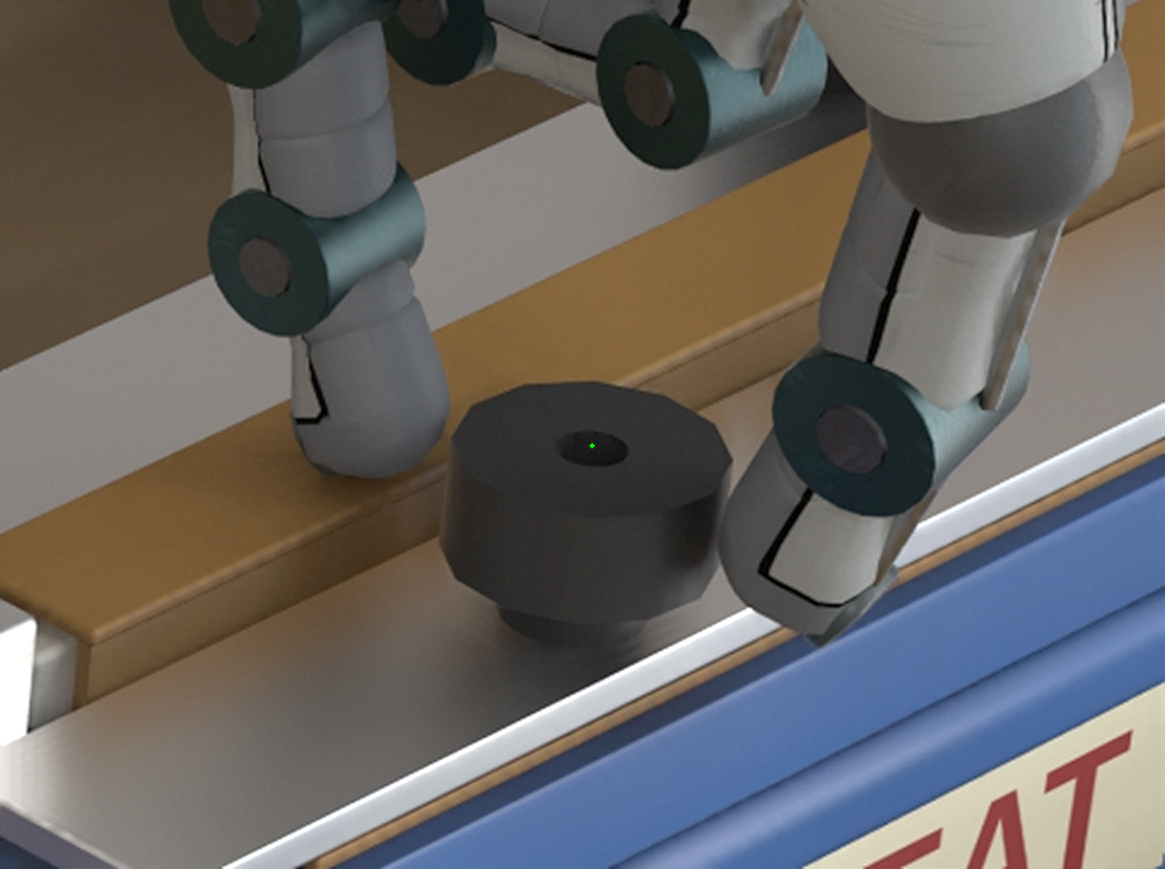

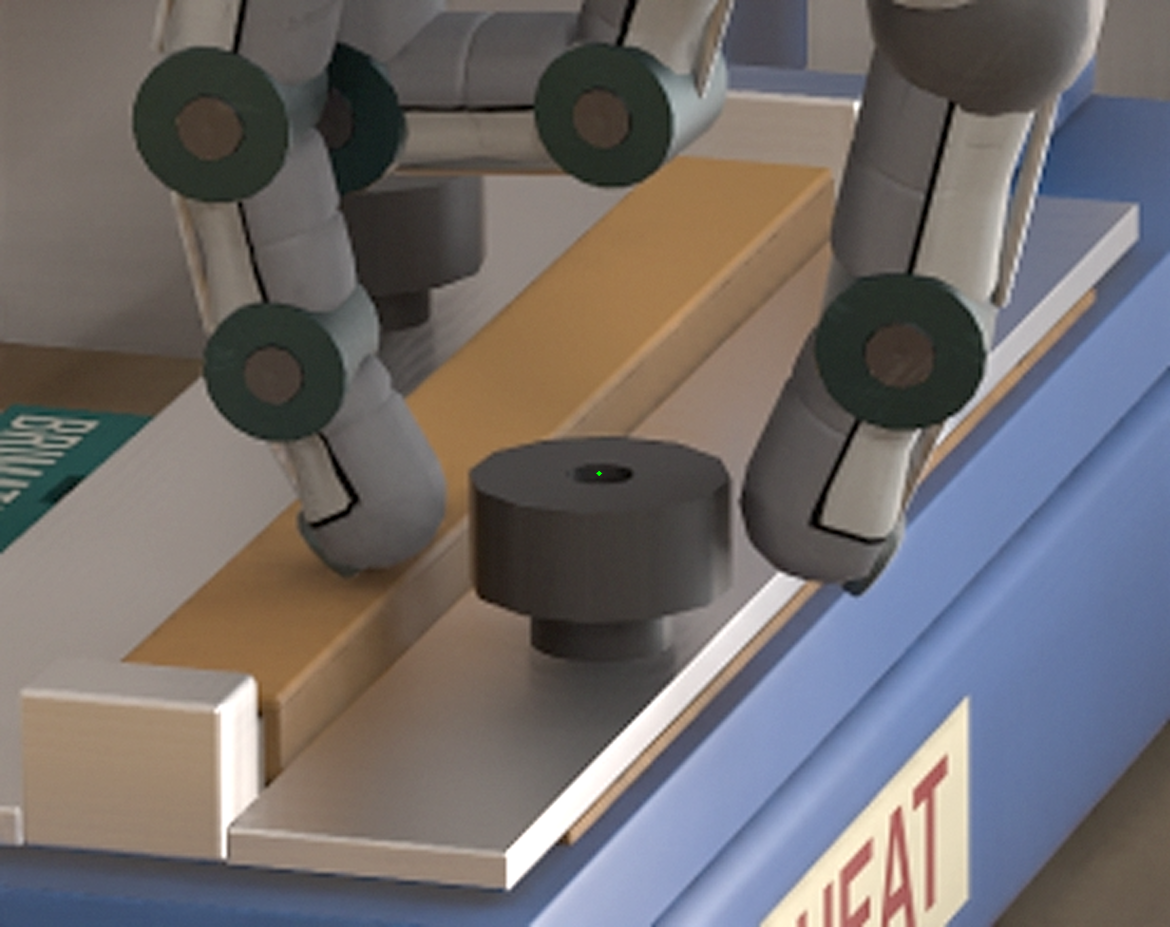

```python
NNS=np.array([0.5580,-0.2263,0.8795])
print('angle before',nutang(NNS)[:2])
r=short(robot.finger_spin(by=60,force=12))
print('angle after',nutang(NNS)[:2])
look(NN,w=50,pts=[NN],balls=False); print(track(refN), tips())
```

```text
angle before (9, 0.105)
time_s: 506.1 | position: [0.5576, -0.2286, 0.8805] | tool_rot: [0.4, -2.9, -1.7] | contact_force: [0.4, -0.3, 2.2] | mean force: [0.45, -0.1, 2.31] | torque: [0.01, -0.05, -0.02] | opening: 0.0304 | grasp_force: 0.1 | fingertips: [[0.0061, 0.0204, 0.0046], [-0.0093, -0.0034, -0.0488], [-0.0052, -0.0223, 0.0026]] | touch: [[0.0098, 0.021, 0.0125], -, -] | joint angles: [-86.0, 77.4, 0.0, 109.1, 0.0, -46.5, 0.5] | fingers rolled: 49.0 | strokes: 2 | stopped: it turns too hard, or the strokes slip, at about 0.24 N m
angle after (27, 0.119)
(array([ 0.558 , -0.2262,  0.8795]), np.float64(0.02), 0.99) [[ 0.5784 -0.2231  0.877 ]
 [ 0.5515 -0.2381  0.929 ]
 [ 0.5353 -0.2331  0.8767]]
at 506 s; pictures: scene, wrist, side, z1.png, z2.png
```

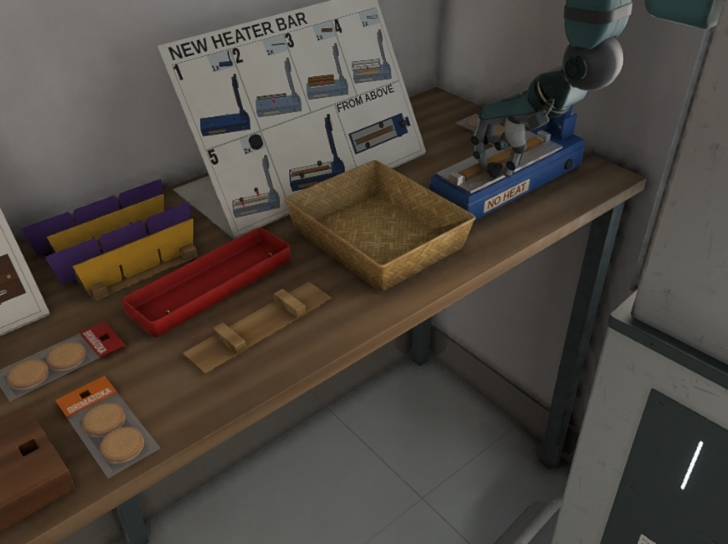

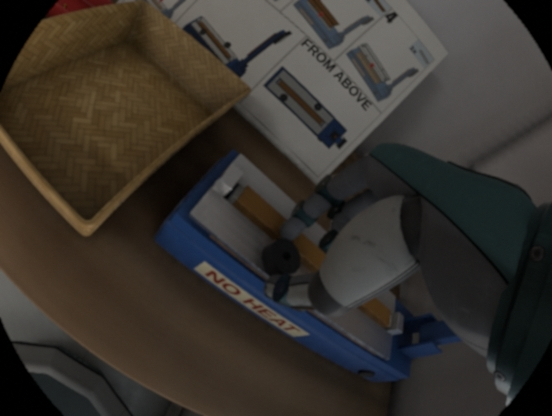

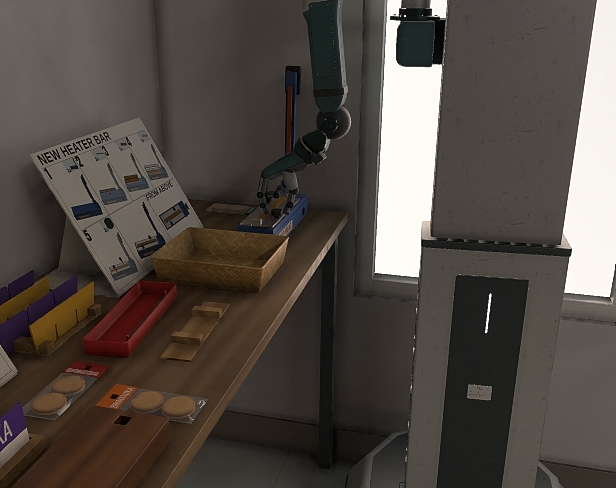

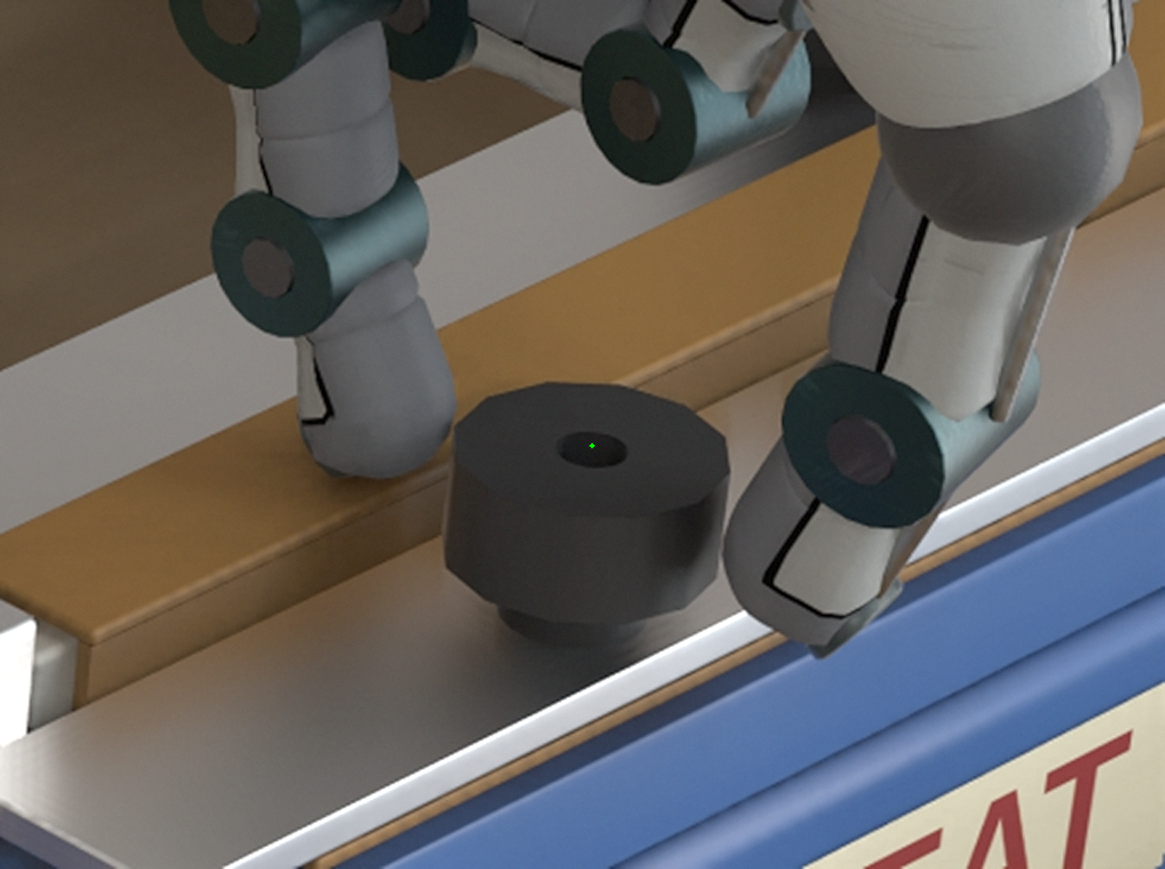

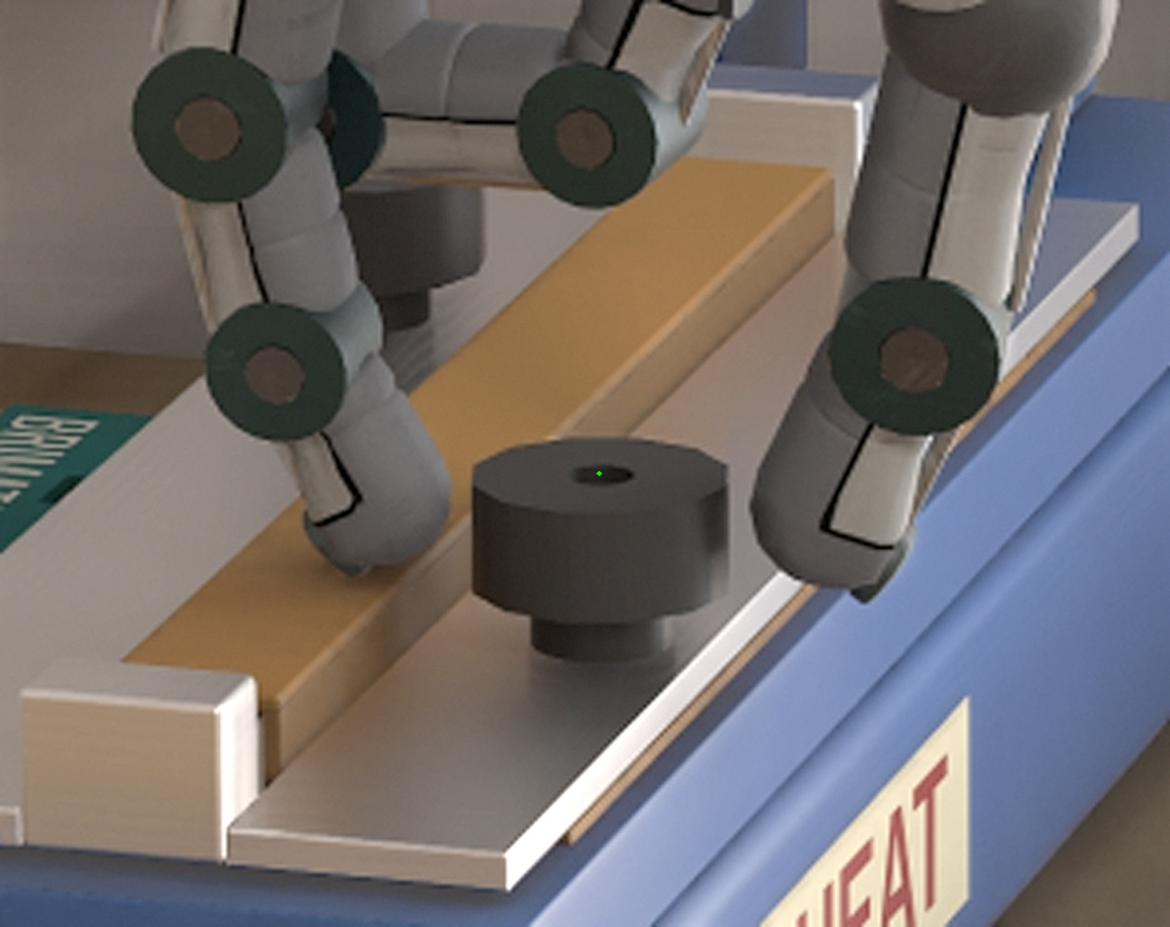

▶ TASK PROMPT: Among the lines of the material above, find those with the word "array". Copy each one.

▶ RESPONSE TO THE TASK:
NNS=np.array([0.5580,-0.2263,0.8795])
(array([ 0.558 , -0.2262,  0.8795]), np.float64(0.02), 0.99) [[ 0.5784 -0.2231  0.877 ]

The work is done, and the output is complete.